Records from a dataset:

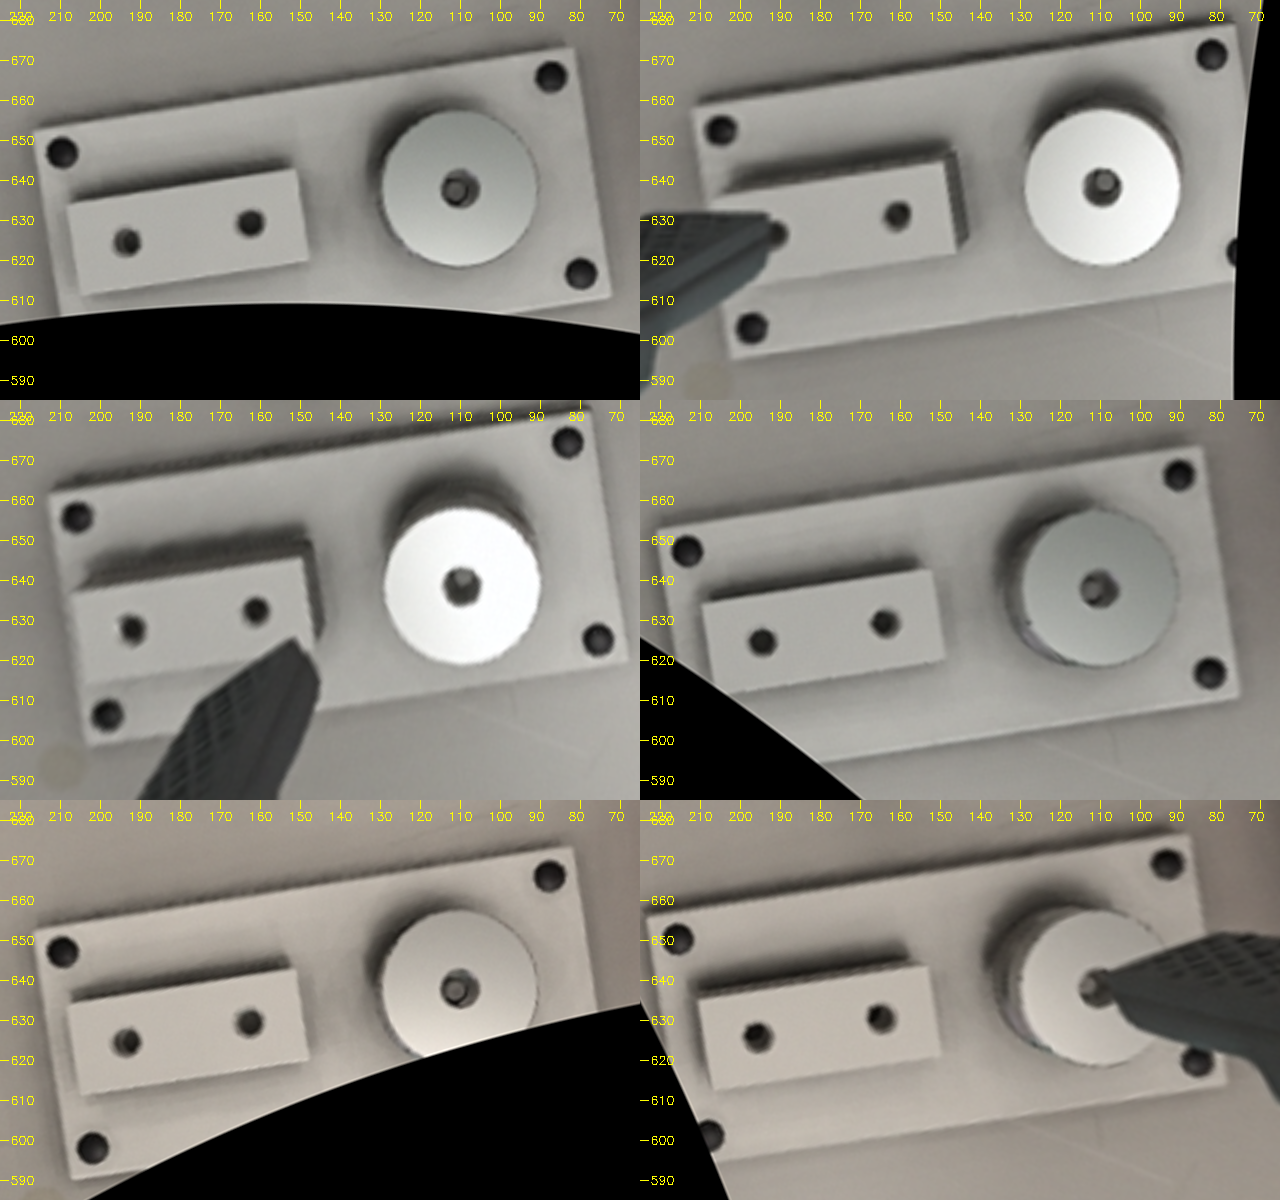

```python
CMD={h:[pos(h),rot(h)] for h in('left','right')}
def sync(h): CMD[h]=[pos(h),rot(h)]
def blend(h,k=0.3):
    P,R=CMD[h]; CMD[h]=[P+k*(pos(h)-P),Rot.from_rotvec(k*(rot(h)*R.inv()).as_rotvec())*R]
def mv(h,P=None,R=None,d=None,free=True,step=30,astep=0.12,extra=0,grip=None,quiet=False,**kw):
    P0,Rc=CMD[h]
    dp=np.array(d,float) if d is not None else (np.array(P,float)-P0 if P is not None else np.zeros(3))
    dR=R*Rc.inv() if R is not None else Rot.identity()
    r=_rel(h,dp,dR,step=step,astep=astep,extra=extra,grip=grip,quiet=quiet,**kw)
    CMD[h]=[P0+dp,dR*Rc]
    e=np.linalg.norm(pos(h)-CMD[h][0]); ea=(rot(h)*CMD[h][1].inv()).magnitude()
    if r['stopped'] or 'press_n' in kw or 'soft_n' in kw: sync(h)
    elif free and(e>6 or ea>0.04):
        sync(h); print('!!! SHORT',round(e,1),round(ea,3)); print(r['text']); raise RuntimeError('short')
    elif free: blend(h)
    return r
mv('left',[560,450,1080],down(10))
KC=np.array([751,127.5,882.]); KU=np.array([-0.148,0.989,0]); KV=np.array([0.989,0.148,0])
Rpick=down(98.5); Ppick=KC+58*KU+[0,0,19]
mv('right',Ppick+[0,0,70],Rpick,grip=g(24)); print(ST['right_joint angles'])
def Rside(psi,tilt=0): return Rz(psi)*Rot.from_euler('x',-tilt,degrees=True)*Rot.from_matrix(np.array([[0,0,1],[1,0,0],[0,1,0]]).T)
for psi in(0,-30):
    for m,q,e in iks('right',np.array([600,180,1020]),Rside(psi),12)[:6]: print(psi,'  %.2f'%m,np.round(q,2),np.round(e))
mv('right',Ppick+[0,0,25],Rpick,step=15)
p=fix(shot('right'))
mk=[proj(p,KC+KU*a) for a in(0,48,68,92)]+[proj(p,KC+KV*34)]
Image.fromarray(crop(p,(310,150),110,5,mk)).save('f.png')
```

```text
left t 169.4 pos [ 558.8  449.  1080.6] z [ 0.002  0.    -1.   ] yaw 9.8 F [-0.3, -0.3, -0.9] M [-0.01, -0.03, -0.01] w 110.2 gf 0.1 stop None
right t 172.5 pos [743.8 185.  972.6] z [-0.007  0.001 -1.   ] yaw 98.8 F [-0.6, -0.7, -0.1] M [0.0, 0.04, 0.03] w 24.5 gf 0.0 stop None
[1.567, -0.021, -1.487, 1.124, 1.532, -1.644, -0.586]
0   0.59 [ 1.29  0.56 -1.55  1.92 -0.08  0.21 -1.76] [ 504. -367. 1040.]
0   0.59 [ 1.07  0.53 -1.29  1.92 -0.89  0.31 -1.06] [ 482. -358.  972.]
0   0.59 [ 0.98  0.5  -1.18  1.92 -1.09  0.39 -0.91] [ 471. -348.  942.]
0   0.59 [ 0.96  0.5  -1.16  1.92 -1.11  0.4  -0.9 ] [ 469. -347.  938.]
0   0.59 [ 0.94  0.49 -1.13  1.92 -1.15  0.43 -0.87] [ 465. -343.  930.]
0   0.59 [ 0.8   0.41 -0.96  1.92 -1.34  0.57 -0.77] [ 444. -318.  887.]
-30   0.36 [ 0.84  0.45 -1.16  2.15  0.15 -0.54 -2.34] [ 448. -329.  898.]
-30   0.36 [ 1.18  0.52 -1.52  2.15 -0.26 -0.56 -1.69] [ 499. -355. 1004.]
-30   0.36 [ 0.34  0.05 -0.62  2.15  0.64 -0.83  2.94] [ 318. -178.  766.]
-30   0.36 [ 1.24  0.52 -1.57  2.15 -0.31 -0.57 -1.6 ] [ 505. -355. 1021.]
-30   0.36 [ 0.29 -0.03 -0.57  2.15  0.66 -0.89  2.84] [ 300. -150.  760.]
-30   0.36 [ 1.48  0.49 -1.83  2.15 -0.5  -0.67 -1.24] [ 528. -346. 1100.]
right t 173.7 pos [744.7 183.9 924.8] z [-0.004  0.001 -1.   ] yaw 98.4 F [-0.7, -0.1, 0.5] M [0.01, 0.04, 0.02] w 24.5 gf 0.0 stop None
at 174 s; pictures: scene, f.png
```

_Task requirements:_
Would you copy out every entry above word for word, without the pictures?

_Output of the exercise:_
```python
CMD={h:[pos(h),rot(h)] for h in('left','right')}
def sync(h): CMD[h]=[pos(h),rot(h)]
def blend(h,k=0.3):
    P,R=CMD[h]; CMD[h]=[P+k*(pos(h)-P),Rot.from_rotvec(k*(rot(h)*R.inv()).as_rotvec())*R]
def mv(h,P=None,R=None,d=None,free=True,step=30,astep=0.12,extra=0,grip=None,quiet=False,**kw):
    P0,Rc=CMD[h]
    dp=np.array(d,float) if d is not None else (np.array(P,float)-P0 if P is not None else np.zeros(3))
    dR=R*Rc.inv() if R is not None else Rot.identity()
    r=_rel(h,dp,dR,step=step,astep=astep,extra=extra,grip=grip,quiet=quiet,**kw)
    CMD[h]=[P0+dp,dR*Rc]
    e=np.linalg.norm(pos(h)-CMD[h][0]); ea=(rot(h)*CMD[h][1].inv()).magnitude()
    if r['stopped'] or 'press_n' in kw or 'soft_n' in kw: sync(h)
    elif free and(e>6 or ea>0.04):
        sync(h); print('!!! SHORT',round(e,1),round(ea,3)); print(r['text']); raise RuntimeError('short')
    elif free: blend(h)
    return r
mv('left',[560,450,1080],down(10))
KC=np.array([751,127.5,882.]); KU=np.array([-0.148,0.989,0]); KV=np.array([0.989,0.148,0])
Rpick=down(98.5); Ppick=KC+58*KU+[0,0,19]
mv('right',Ppick+[0,0,70],Rpick,grip=g(24)); print(ST['right_joint angles'])
def Rside(psi,tilt=0): return Rz(psi)*Rot.from_euler('x',-tilt,degrees=True)*Rot.from_matrix(np.array([[0,0,1],[1,0,0],[0,1,0]]).T)
for psi in(0,-30):
    for m,q,e in iks('right',np.array([600,180,1020]),Rside(psi),12)[:6]: print(psi,'  %.2f'%m,np.round(q,2),np.round(e))
mv('right',Ppick+[0,0,25],Rpick,step=15)
p=fix(shot('right'))
mk=[proj(p,KC+KU*a) for a in(0,48,68,92)]+[proj(p,KC+KV*34)]
Image.fromarray(crop(p,(310,150),110,5,mk)).save('f.png')
```

```text
left t 169.4 pos [ 558.8  449.  1080.6] z [ 0.002  0.    -1.   ] yaw 9.8 F [-0.3, -0.3, -0.9] M [-0.01, -0.03, -0.01] w 110.2 gf 0.1 stop None
right t 172.5 pos [743.8 185.  972.6] z [-0.007  0.001 -1.   ] yaw 98.8 F [-0.6, -0.7, -0.1] M [0.0, 0.04, 0.03] w 24.5 gf 0.0 stop None
[1.567, -0.021, -1.487, 1.124, 1.532, -1.644, -0.586]
0   0.59 [ 1.29  0.56 -1.55  1.92 -0.08  0.21 -1.76] [ 504. -367. 1040.]
0   0.59 [ 1.07  0.53 -1.29  1.92 -0.89  0.31 -1.06] [ 482. -358.  972.]
0   0.59 [ 0.98  0.5  -1.18  1.92 -1.09  0.39 -0.91] [ 471. -348.  942.]
0   0.59 [ 0.96  0.5  -1.16  1.92 -1.11  0.4  -0.9 ] [ 469. -347.  938.]
0   0.59 [ 0.94  0.49 -1.13  1.92 -1.15  0.43 -0.87] [ 465. -343.  930.]
0   0.59 [ 0.8   0.41 -0.96  1.92 -1.34  0.57 -0.77] [ 444. -318.  887.]
-30   0.36 [ 0.84  0.45 -1.16  2.15  0.15 -0.54 -2.34] [ 448. -329.  898.]
-30   0.36 [ 1.18  0.52 -1.52  2.15 -0.26 -0.56 -1.69] [ 499. -355. 1004.]
-30   0.36 [ 0.34  0.05 -0.62  2.15  0.64 -0.83  2.94] [ 318. -178.  766.]
-30   0.36 [ 1.24  0.52 -1.57  2.15 -0.31 -0.57 -1.6 ] [ 505. -355. 1021.]
-30   0.36 [ 0.29 -0.03 -0.57  2.15  0.66 -0.89  2.84] [ 300. -150.  760.]
-30   0.36 [ 1.48  0.49 -1.83  2.15 -0.5  -0.67 -1.24] [ 528. -346. 1100.]
right t 173.7 pos [744.7 183.9 924.8] z [-0.004  0.001 -1.   ] yaw 98.4 F [-0.7, -0.1, 0.5] M [0.01, 0.04, 0.02] w 24.5 gf 0.0 stop None
at 174 s; pictures: scene, f.png
```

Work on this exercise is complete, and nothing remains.